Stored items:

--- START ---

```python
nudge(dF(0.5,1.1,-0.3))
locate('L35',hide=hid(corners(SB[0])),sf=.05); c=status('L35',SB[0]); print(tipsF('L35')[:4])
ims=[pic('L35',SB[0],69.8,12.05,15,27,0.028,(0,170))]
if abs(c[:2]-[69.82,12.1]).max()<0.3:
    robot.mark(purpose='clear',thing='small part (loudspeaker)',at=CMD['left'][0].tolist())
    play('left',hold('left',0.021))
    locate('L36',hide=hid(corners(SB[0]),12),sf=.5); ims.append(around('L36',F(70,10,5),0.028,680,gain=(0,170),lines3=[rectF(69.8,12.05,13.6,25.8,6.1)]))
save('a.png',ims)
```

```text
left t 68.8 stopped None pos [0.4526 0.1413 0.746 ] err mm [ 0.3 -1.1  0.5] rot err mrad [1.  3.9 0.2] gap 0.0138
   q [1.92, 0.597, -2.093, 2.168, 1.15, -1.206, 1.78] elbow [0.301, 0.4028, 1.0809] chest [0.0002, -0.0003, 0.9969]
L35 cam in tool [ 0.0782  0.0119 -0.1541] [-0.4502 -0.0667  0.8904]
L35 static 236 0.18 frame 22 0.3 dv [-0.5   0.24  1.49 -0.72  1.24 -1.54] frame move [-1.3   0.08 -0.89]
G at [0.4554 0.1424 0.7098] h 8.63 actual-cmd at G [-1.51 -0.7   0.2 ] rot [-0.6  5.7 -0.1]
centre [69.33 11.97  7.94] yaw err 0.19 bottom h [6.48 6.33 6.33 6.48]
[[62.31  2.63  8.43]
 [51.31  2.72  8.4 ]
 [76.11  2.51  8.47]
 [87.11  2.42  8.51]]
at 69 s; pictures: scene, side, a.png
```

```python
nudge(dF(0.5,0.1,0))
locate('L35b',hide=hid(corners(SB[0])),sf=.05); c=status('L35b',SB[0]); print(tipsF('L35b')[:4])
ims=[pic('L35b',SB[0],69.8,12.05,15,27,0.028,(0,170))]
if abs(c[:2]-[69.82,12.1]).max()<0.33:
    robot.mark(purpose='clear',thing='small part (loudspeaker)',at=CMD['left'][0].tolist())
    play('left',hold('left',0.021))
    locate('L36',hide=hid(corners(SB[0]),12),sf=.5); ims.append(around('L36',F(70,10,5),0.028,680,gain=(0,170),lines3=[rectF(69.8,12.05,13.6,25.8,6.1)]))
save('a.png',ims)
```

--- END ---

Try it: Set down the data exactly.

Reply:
```python
nudge(dF(0.5,1.1,-0.3))
locate('L35',hide=hid(corners(SB[0])),sf=.05); c=status('L35',SB[0]); print(tipsF('L35')[:4])
ims=[pic('L35',SB[0],69.8,12.05,15,27,0.028,(0,170))]
if abs(c[:2]-[69.82,12.1]).max()<0.3:
    robot.mark(purpose='clear',thing='small part (loudspeaker)',at=CMD['left'][0].tolist())
    play('left',hold('left',0.021))
    locate('L36',hide=hid(corners(SB[0]),12),sf=.5); ims.append(around('L36',F(70,10,5),0.028,680,gain=(0,170),lines3=[rectF(69.8,12.05,13.6,25.8,6.1)]))
save('a.png',ims)
```

```text
left t 68.8 stopped None pos [0.4526 0.1413 0.746 ] err mm [ 0.3 -1.1  0.5] rot err mrad [1.  3.9 0.2] gap 0.0138
   q [1.92, 0.597, -2.093, 2.168, 1.15, -1.206, 1.78] elbow [0.301, 0.4028, 1.0809] chest [0.0002, -0.0003, 0.9969]
L35 cam in tool [ 0.0782  0.0119 -0.1541] [-0.4502 -0.0667  0.8904]
L35 static 236 0.18 frame 22 0.3 dv [-0.5   0.24  1.49 -0.72  1.24 -1.54] frame move [-1.3   0.08 -0.89]
G at [0.4554 0.1424 0.7098] h 8.63 actual-cmd at G [-1.51 -0.7   0.2 ] rot [-0.6  5.7 -0.1]
centre [69.33 11.97  7.94] yaw err 0.19 bottom h [6.48 6.33 6.33 6.48]
[[62.31  2.63  8.43]
 [51.31  2.72  8.4 ]
 [76.11  2.51  8.47]
 [87.11  2.42  8.51]]
at 69 s; pictures: scene, side, a.png
```

```python
nudge(dF(0.5,0.1,0))
locate('L35b',hide=hid(corners(SB[0])),sf=.05); c=status('L35b',SB[0]); print(tipsF('L35b')[:4])
ims=[pic('L35b',SB[0],69.8,12.05,15,27,0.028,(0,170))]
if abs(c[:2]-[69.82,12.1]).max()<0.33:
    robot.mark(purpose='clear',thing='small part (loudspeaker)',at=CMD['left'][0].tolist())
    play('left',hold('left',0.021))
    locate('L36',hide=hid(corners(SB[0]),12),sf=.5); ims.append(around('L36',F(70,10,5),0.028,680,gain=(0,170),lines3=[rectF(69.8,12.05,13.6,25.8,6.1)]))
save('a.png',ims)
```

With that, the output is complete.